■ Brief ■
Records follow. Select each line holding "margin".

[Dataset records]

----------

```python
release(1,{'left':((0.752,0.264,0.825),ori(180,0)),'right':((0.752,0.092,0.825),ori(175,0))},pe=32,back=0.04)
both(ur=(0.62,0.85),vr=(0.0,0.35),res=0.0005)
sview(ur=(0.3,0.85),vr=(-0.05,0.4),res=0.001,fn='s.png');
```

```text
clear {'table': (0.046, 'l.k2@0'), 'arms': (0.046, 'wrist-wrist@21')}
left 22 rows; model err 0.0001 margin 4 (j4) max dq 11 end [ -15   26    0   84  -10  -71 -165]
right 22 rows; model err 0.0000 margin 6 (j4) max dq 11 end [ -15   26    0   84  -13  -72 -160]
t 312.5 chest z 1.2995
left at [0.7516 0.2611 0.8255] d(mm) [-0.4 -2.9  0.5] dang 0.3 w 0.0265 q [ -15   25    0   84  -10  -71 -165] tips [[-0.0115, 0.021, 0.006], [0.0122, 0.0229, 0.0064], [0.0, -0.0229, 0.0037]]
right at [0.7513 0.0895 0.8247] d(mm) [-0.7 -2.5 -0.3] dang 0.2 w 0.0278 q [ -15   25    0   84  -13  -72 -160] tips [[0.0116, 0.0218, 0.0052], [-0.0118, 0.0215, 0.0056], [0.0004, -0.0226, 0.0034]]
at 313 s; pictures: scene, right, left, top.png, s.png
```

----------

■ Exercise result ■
left 22 rows; model err 0.0001 margin 4 (j4) max dq 11 end [ -15   26    0   84  -10  -71 -165]
right 22 rows; model err 0.0000 margin 6 (j4) max dq 11 end [ -15   26    0   84  -13  -72 -160]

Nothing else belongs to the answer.